The Goodly Creatures

And then there ought to be a stunt—a good, big stunt with pix possibilities. Girls, or violence, or both. Maybe a model demonstrating an escape hatch or something at a trade show, something goes wrong, a heroic I.S.U. member in good standing who happens to be nearby dashes in—

He was feeling quite himself again.

The switchboard girl must have been listening in on the New York call. As Farwell stepped from his office he felt electricity in the air; the word had been passed already. He studied the anteroom, trying to see it through Greenhough’s eyes.

“Grace,” he told the switchboard girl, “get your handbag off the PBX and stick it in a drawer somewhere. Straighten that picture. And put on your bolero—you have nice shoulders and we all appreciate them, but the office is air-conditioned.”

She tried to look surprised as he went on into Art.

Holoway didn’t bother to pretend. “What time’s he getting in?” he asked worriedly. “Can I get a shave?”

“They didn’t tell me,” said Farwell. “Your shave’s all right. Get things picked up and get ties on the boys.” The warning light was off; he looked into the darkroom. “A filthy mess!” he snapped. “How can you get any work done in a litter like that? Clean it up.”

“Right away, J. F.,” Holloway said, hurt.

Copy was in better shape; McGuffy had a taut hand.

“Greenhough’s coming in today, I don’t know what time. Your boys here look good.” ‘

“I can housebreak anything, J. F. Even Angelo. He bought a new suit!”

Farwell allowed a slight puzzled look to cross his face. “Angelo? Oh, the Libonari boy. How’s he doing?”

“No complaints. H^ll never be an accounts man if I’m any judge, but I’ve been giving him letters to write the past couple weeks. I don’t know how you spotted it, but he’s got talent. I have to hand it to you for digging him up, J. F.”

Farwell saw the boy now at the last desk on the window-less side of the room, writing earnestly in longhand. Two months on a fair-enough salary hadn’t filled him out as much as Farwell expected, but he did have a new suit on his back.

“It was just a gamble,” he told McGuffy and went back to his office.

He had pretended not to remember the kid. Actually he’d been in his thoughts off and on since he hired him. There had been no trouble with Angelo since his grim little interview with the boy. Farwell hoped, rather sentimentally, he knew, that the interview had launched him on a decent career, turned him aside from the rocky Bohemian road and its pitfalls. As he had been turned aside himself. The nonsensical “really creative synthesis of Pinero and Shaw” pattered through his head again and he winced, thoroughly sick of it. For the past week the thought of visiting a psychiatrist had pattered after Pinero and Shaw every time, each time to be dismissed as silly.

His phone buzzed and he mechanically said, “Jim Farwell.”

“Farwell, why didn’t you check with me?” rasped Green-hough’s voice.

“I don’t understand, Mr. Greenhough. Where are you calling from?”

“The Hotel Greybaradown the street, of course! I’ve been sitting here for an hour waiting for your call.”

“Mr. Greenhough, all they told me from New York was that you were coming to Chicago.”

“Nonsense. I gave the instructions myself.”

“I’m sorry about the mixup—I must have misunderstood. Are you going to have a look at the office?”

“No. Why should I do anything like that? I’ll call you back.” Greenhough hung up.

Farwell leaned back, cursing whoever in New York had crossed up the message. It had probably been done deliberately, he decided—Pete Messier, the New York office manager trying to make him look bad.

He tried to work on an account or two, but nervously put them aside to wait for Greenhough’s call. At 5 he tried to reach Greenhough to tell him he was going home and give him his home number. Greenhough’s room didn’t answer the call or his next four, so he phoned a drugstore to send up a sandwich and coffee.

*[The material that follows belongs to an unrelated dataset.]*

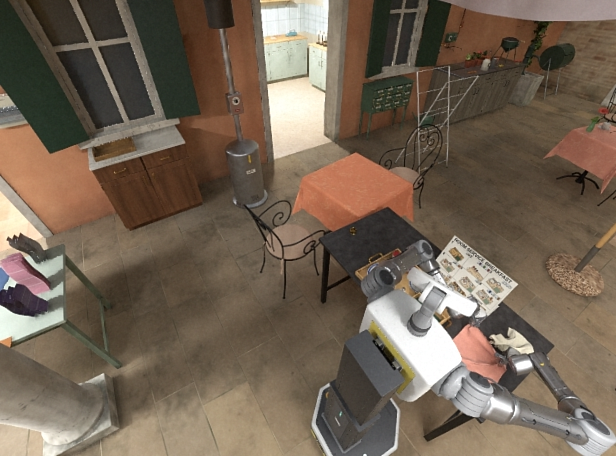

Before he could get started on the sandwich Greenhough phoned again to invite him to dinner at the Mars Room. He was jovial as could be: “Get myself some of that famous Chicago hospitality, hey, Jim? You know I’m just a hick from Colorado, don’t you?” He went on to give Farwell about ten minutes of chuckling reminiscence and then hung up without confirming the dinner date. It turned out that it didn’t matter. As Farwell was leaving the deserted office his phone buzzed again. It was Greenhough abruptly calling off the Mars Room. He told Farwell: “I’ve got somebody important to talk to this evening.”